Nel frattempo Google spinge i nuovi formati Demand Gen. Il June’s Drop introduce funzionalità che alzano ulteriormente l’asticella tecnica: trasformazioni automatiche delle creatività da verticale a orizzontale, da quadrato a landscape, e le raccomandazioni AI per le creatività fornite da Gemini per YouTube. In più, arriva la misurazione delle installazioni app via Web to App Acquisition Measurement.
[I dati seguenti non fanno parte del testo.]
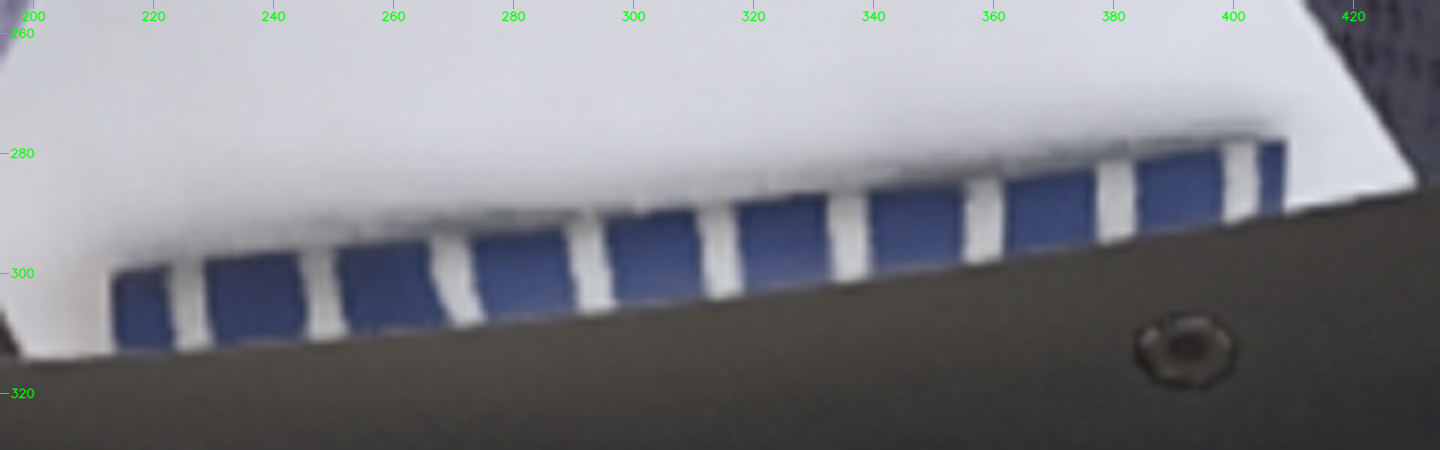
Tutti strumenti pensati per advertiser con asset multipli, team creativi strutturati e capacità di analisi avanzate.
Il messaggio è coerente su tutte le piattaforme: l’ecosistema pubblicitario si sta dividendo in due corsie. Nella prima corrono brand con decine di migliaia di euro al mese, team dedicati e accesso a segnali algoritmici completi. Nella seconda, chi ha budget più piccoli, meno dati e meno strumenti, ottiene risultati progressivamente più deboli, non perché sbaglia strategia, ma perché la piattaforma non gli dà abbastanza segnale per funzionare.
Domani mattina, chi pianifica deve chiedersi se il budget attuale supera le soglie minime che le piattaforme stanno fissando senza dichiararlo. Se la risposta è no, prima di cambiare targeting o creative, serve accettare che la vera variabile da rivedere non è dentro l’account, ma fuori: è il livello di investimento necessario per esistere nell’asta.